Peg Plumbo has been a certified nurse-midwife (CNM) since 1976. She has assisted at over 1,000 births and currently teaches in the... Read more

This is such a confusing topic and an even more confusing condition. We don't know as much as we'd like about it. The clinical picture associated with the presence of ACL antibodies ranges from no symptoms to blood clots, recurrent pregnancy loss, fetal distress, preterm labor, low-birth weight babies and pregnancy-induced hypertension.
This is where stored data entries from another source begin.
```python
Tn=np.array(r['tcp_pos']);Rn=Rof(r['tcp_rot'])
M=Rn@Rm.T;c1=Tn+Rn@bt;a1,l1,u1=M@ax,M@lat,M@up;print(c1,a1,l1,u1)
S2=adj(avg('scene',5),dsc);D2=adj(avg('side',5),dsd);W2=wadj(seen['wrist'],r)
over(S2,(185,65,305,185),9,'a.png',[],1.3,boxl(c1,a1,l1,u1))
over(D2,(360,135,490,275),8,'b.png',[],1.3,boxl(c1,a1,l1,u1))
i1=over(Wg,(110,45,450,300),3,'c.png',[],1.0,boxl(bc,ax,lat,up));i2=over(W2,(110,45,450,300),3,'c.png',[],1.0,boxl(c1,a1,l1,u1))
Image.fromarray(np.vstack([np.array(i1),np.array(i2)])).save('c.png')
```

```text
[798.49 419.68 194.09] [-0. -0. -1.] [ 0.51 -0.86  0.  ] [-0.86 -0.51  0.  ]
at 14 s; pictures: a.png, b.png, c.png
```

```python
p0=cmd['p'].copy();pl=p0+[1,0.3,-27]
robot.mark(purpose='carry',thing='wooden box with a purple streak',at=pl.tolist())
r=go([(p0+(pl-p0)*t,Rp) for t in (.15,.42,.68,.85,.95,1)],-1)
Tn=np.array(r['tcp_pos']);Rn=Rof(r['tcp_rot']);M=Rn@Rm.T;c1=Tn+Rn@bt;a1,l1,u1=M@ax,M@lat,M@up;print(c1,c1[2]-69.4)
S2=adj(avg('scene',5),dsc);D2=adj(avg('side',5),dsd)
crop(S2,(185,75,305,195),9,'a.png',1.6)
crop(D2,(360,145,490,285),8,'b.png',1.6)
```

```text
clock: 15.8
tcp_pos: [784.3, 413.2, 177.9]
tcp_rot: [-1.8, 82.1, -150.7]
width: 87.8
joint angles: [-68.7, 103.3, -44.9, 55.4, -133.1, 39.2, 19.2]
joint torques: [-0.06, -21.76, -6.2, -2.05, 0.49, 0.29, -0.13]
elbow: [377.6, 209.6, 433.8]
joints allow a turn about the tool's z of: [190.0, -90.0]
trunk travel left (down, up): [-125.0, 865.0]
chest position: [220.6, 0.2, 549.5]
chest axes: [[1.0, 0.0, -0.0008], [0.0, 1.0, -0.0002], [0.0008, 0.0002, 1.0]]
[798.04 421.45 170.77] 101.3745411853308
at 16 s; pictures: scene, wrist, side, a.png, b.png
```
So, if you have a diagnosis, I hope it is based on sound testing; sometimes, the test for syphilis will be falsely positive (VDRL or RPR). There is a strong correlation between the presence of ACL antibodies and another type of antibody -- lupus anticoagulant. These should be tested for at the same time.

There is no standard protocol for management of this condition. The timing of the start of treatment ranges from before conception, during the first trimester or not until the beginning of the second trimester. The most common regimen is 20 to 60 mg of prednisone plus 80 mg of aspirin (a baby aspirin) daily. These suppress the antibodies and protect the vessels from clots. The regimen is begun as soon as possible after diagnosis, preferably before 12 weeks. Aspirin is given in the same dose throughout pregnancy but the prednisone dosage is decreased when clotting times reach normal. The lowest -- but most effective dose -- of prednisone is desired. These medications are stopped once labor begins.

Some providers prefer the use of Heparin (a blood thinner), especially when the woman is at high risk for fetal loss or a blood clot. This drug is stopped before labor but continued for about a month postpartum. It does not cross the placenta, so fetal effects are rare. It lasts for about 28 hours and, therefore, must be given every day through a Heparin lock affixed into a vein for the duration of the pregnancy.

I would not really categorize this as "experimental." The data are not all in yet, but protocols which improve fetal and maternal outcome are in place.

If you can find a copy of the "Journal of Ob/Gyn Nursing" (JOGNN) Vol 26 (2), March/April, 1997, there is a good article on this condition. I wish you the best.